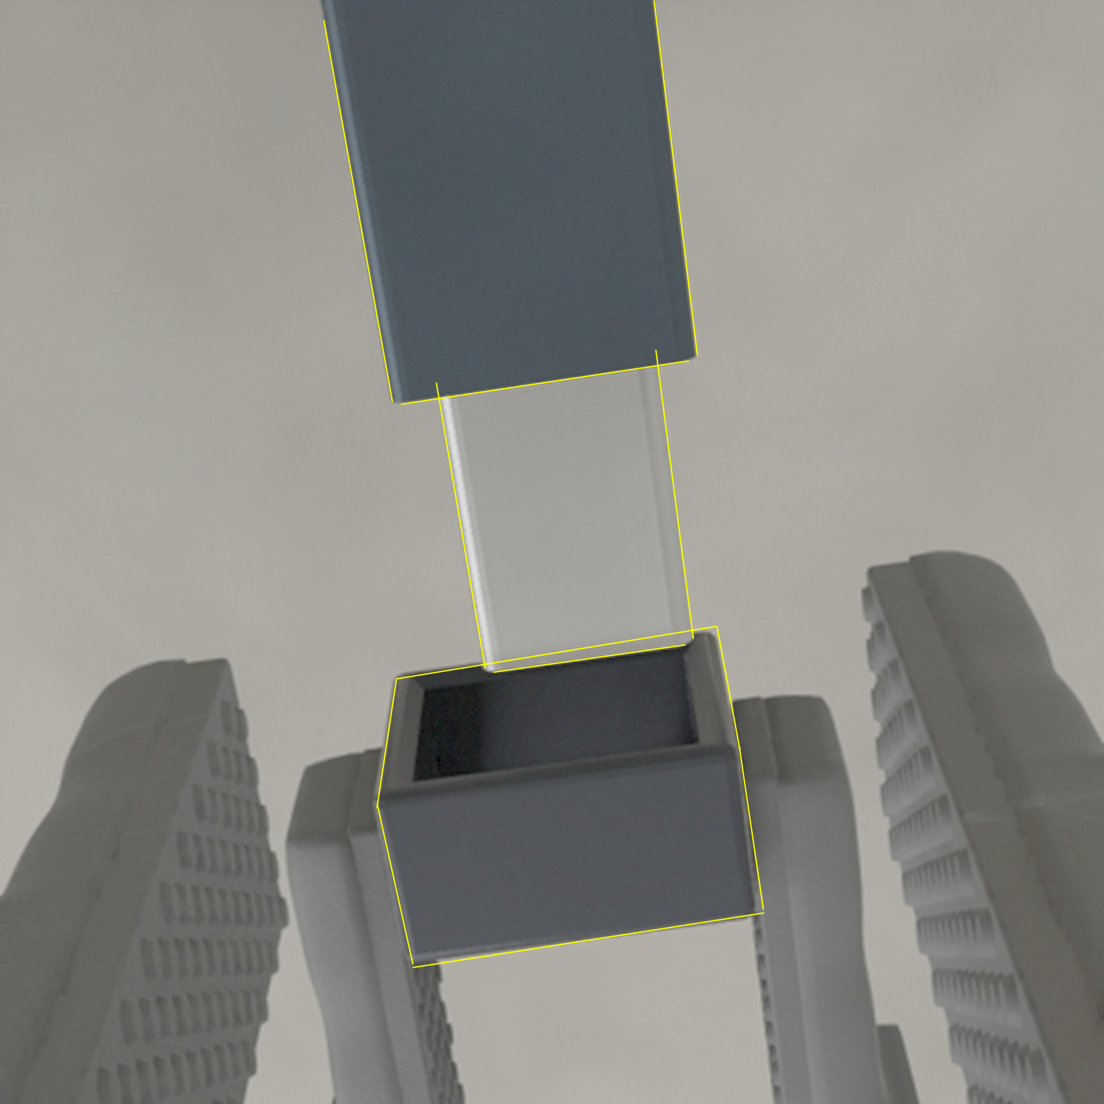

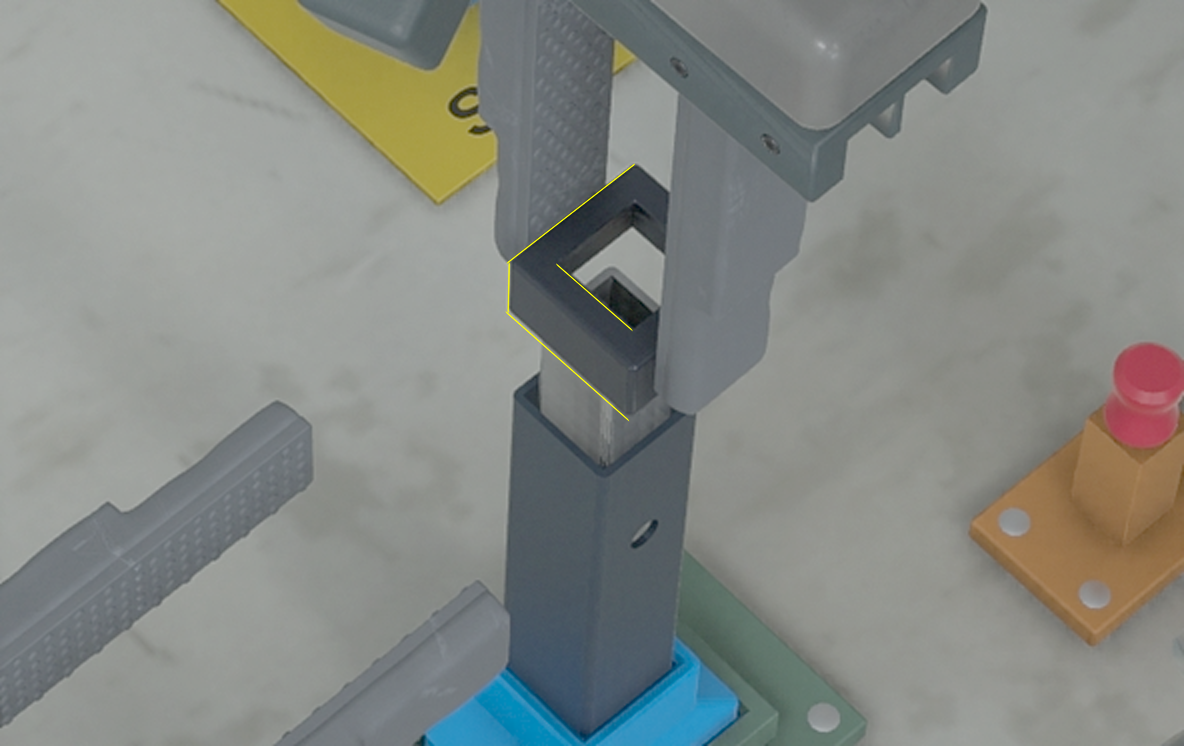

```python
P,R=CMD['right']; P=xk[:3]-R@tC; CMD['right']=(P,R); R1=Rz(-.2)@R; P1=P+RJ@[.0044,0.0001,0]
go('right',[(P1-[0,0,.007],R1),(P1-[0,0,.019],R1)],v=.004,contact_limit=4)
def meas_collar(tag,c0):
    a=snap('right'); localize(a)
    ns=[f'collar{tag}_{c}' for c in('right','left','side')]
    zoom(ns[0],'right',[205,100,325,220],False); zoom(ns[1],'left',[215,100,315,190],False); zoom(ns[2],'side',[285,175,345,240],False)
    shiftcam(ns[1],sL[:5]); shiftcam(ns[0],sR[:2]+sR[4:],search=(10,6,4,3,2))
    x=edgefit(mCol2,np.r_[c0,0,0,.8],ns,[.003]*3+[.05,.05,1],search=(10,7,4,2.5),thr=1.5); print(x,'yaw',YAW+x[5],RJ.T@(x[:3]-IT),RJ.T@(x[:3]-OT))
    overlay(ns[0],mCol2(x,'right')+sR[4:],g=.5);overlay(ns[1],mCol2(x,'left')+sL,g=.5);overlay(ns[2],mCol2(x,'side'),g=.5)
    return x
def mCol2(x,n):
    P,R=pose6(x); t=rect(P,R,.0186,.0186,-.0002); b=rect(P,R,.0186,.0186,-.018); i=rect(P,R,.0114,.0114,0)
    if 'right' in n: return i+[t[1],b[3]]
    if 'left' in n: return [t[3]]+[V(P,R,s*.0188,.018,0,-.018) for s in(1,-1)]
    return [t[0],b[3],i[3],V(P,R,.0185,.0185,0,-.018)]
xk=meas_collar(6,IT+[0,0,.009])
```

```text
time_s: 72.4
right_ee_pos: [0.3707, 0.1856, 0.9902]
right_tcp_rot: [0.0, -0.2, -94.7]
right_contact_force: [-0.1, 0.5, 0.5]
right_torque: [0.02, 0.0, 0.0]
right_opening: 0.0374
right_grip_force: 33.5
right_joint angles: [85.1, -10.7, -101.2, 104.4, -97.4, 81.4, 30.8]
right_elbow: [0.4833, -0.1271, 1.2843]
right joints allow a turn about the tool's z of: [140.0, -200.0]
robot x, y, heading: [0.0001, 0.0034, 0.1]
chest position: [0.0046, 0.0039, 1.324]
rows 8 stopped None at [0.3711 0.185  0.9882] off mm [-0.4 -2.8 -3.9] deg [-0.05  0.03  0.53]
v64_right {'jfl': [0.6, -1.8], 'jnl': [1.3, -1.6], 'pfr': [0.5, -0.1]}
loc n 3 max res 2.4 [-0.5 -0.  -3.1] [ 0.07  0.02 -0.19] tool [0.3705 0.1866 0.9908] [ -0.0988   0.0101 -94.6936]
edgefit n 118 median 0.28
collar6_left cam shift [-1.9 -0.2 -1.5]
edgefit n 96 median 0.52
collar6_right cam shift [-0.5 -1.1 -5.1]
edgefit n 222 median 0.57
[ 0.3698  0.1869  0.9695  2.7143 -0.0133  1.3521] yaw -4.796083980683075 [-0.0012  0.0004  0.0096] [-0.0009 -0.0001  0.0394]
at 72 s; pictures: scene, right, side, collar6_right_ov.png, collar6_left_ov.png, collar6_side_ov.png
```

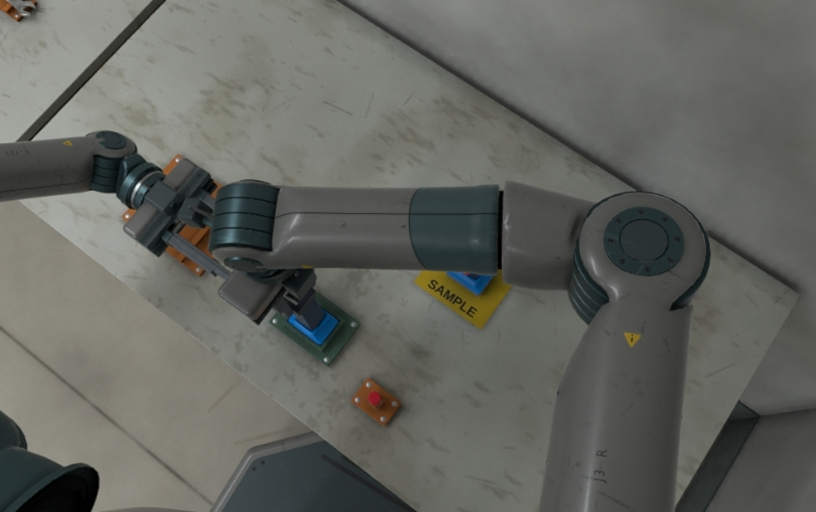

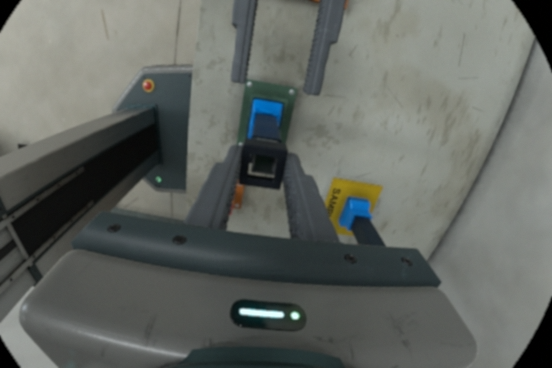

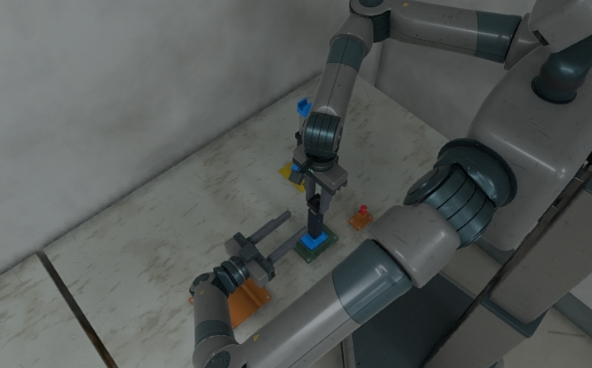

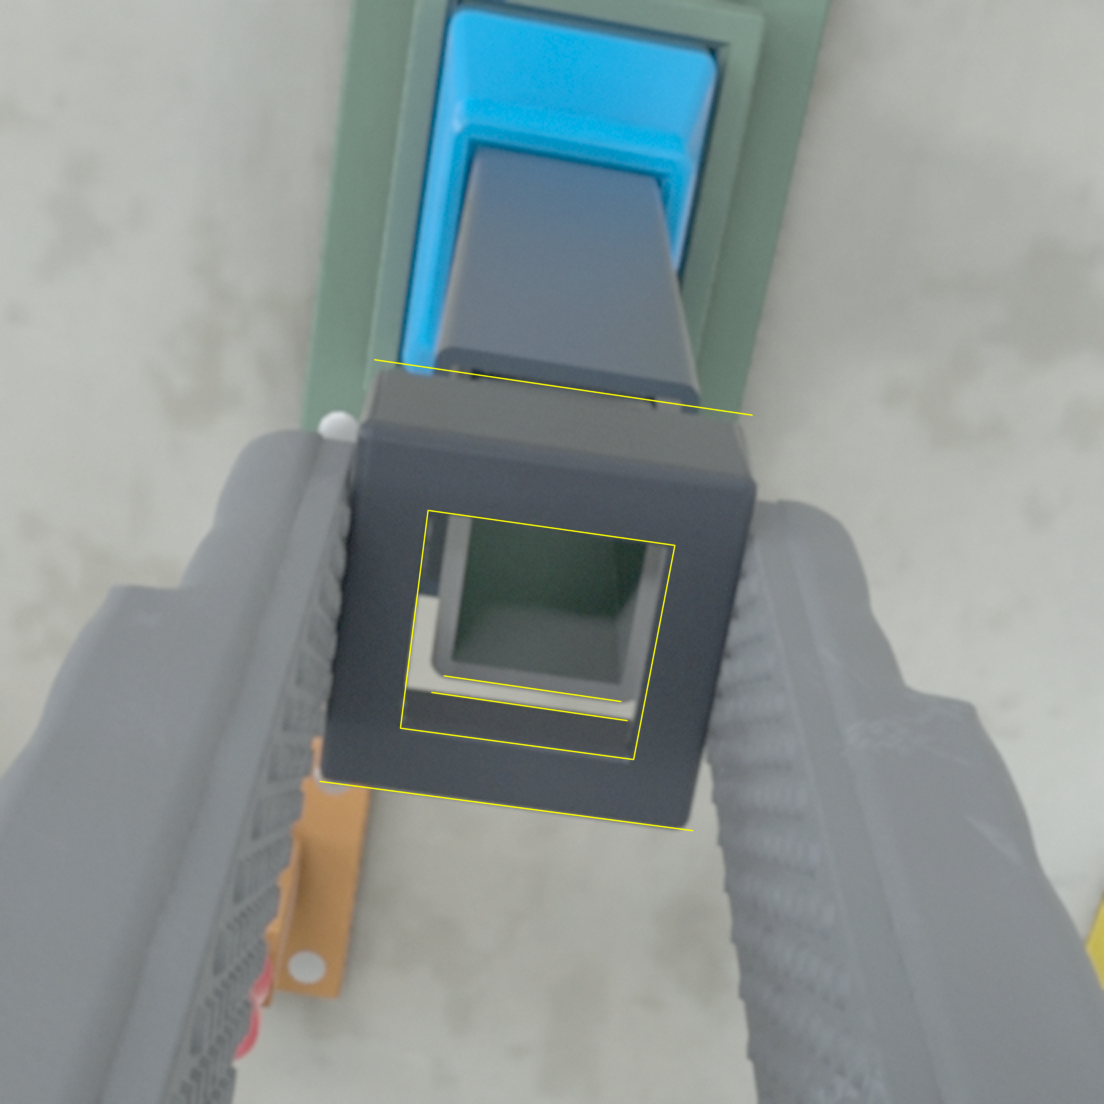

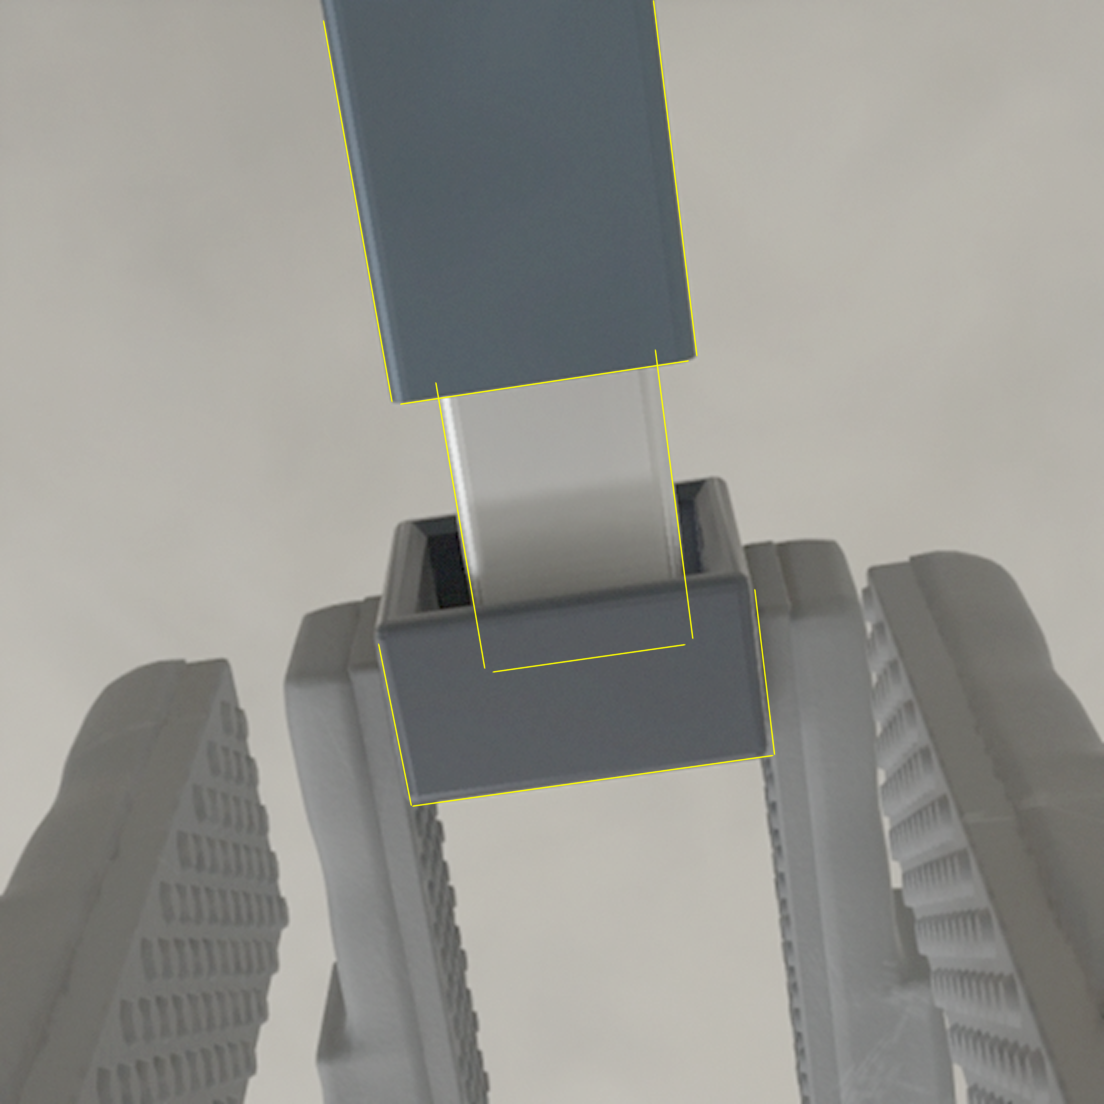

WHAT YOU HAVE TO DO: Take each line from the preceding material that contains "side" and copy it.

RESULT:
    ns=[f'collar{tag}_{c}' for c in('right','left','side')]
    zoom(ns[0],'right',[205,100,325,220],False); zoom(ns[1],'left',[215,100,315,190],False); zoom(ns[2],'side',[285,175,345,240],False)
    overlay(ns[0],mCol2(x,'right')+sR[4:],g=.5);overlay(ns[1],mCol2(x,'left')+sL,g=.5);overlay(ns[2],mCol2(x,'side'),g=.5)
at 72 s; pictures: scene, right, side, collar6_right_ov.png, collar6_left_ov.png, collar6_side_ov.png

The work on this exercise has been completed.